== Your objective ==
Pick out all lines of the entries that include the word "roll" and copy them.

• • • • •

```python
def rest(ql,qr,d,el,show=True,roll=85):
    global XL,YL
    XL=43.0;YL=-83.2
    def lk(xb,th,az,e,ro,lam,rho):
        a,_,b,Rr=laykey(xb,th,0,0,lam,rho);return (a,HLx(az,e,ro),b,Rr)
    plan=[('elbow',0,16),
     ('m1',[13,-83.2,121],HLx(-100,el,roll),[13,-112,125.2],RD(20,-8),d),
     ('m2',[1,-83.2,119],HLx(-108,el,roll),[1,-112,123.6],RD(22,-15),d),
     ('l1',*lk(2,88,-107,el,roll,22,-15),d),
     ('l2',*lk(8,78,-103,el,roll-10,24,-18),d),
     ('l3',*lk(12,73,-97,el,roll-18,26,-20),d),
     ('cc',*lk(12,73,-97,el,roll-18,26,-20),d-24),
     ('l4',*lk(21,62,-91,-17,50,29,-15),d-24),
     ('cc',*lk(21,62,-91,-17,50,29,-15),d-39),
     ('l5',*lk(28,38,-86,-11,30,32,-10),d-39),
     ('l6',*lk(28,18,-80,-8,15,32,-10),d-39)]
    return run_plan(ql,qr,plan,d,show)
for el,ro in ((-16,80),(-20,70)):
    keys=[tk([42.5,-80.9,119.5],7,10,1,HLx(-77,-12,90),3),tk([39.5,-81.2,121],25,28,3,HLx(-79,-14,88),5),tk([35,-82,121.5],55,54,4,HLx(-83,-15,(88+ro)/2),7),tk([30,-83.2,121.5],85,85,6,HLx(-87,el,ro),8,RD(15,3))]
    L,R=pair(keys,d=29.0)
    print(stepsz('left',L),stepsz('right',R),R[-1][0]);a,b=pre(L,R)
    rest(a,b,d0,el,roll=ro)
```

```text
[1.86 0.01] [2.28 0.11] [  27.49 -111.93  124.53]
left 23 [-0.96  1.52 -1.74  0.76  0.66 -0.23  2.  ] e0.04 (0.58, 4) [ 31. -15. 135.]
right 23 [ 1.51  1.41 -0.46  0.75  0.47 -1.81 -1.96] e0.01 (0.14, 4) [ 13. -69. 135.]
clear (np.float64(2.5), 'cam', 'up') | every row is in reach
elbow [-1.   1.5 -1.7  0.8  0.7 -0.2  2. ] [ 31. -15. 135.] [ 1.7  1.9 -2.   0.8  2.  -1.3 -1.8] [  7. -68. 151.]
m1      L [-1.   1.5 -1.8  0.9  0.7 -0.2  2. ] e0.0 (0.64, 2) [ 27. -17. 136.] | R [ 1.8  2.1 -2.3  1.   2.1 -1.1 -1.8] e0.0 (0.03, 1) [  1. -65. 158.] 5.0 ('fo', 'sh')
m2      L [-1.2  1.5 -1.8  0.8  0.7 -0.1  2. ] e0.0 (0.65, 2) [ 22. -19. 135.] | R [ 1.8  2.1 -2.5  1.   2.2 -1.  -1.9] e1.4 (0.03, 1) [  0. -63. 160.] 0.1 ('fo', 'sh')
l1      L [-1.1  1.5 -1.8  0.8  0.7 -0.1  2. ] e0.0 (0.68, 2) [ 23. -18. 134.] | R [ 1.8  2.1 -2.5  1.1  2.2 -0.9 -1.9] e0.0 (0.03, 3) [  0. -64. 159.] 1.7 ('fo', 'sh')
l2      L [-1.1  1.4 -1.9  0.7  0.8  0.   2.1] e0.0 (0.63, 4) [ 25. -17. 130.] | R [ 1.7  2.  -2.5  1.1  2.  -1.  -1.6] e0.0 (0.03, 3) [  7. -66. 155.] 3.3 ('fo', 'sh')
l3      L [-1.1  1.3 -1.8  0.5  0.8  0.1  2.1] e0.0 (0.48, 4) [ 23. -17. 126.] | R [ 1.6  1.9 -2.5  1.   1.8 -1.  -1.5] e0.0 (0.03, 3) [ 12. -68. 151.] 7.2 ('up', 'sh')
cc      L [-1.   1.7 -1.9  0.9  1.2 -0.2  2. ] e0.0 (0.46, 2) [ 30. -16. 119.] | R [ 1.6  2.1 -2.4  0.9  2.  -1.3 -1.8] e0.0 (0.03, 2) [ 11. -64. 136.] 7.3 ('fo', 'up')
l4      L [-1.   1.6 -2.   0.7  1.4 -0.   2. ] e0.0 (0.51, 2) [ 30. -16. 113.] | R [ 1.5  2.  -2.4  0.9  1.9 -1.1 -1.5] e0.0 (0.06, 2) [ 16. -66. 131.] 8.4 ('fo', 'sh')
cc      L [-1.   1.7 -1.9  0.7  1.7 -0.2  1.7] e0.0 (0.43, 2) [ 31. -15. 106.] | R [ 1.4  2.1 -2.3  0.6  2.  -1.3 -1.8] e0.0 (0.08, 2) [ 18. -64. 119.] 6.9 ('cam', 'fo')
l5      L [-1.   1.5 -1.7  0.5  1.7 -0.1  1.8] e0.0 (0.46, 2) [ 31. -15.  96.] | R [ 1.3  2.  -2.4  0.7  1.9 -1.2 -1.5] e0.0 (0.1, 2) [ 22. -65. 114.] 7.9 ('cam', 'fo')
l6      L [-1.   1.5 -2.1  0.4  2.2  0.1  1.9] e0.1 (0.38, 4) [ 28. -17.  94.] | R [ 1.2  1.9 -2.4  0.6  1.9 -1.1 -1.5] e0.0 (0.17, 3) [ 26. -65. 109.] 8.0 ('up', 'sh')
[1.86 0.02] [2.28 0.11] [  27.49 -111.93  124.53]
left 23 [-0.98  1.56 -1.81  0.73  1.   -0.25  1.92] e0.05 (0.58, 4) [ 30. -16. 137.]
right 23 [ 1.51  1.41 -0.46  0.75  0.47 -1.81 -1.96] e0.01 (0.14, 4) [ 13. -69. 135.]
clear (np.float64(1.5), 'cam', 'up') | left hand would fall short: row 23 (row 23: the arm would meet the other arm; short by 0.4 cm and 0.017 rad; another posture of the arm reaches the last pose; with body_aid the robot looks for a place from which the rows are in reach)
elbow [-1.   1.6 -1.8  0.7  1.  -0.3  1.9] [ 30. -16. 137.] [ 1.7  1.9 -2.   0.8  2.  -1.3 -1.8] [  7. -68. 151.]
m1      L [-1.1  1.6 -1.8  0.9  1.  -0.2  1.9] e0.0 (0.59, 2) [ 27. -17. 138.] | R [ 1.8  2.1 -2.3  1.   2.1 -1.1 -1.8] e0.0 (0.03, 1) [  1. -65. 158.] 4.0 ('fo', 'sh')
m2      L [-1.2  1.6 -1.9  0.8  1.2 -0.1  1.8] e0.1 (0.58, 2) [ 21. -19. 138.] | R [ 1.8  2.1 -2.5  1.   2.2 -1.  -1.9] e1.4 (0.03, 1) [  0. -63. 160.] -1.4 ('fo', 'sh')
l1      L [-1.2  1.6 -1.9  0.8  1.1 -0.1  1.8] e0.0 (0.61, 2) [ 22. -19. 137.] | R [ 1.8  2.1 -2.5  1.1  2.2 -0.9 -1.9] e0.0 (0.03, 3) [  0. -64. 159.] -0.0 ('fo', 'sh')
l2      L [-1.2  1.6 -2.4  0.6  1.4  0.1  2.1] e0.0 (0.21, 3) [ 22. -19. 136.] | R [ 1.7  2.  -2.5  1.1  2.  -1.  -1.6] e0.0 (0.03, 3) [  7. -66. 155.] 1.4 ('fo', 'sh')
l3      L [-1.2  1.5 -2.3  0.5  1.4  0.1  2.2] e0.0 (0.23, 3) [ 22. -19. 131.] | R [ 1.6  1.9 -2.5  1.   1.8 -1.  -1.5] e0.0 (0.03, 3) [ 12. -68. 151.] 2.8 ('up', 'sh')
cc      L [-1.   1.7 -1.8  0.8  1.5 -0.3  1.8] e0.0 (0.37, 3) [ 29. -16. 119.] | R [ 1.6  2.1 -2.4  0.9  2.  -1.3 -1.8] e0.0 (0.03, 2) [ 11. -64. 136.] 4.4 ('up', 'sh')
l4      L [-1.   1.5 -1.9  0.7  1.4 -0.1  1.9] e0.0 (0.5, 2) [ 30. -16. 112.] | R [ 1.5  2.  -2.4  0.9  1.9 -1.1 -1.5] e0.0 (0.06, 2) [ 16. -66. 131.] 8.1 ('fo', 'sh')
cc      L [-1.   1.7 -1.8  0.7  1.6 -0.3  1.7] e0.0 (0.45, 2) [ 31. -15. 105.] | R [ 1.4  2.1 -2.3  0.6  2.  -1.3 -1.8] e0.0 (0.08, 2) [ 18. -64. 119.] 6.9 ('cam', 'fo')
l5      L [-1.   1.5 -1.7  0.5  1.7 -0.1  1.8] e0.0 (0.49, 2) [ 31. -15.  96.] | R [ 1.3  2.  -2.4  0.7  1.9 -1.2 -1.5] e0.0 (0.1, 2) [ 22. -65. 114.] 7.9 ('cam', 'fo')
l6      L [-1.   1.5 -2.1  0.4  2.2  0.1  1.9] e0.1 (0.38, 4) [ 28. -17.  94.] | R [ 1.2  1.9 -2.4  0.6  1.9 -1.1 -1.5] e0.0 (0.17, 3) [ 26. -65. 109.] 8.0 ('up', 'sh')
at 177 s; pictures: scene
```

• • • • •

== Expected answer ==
def rest(ql,qr,d,el,show=True,roll=85):
     ('m1',[13,-83.2,121],HLx(-100,el,roll),[13,-112,125.2],RD(20,-8),d),
     ('m2',[1,-83.2,119],HLx(-108,el,roll),[1,-112,123.6],RD(22,-15),d),
     ('l1',*lk(2,88,-107,el,roll,22,-15),d),
     ('l2',*lk(8,78,-103,el,roll-10,24,-18),d),
     ('l3',*lk(12,73,-97,el,roll-18,26,-20),d),
     ('cc',*lk(12,73,-97,el,roll-18,26,-20),d-24),
    rest(a,b,d0,el,roll=ro)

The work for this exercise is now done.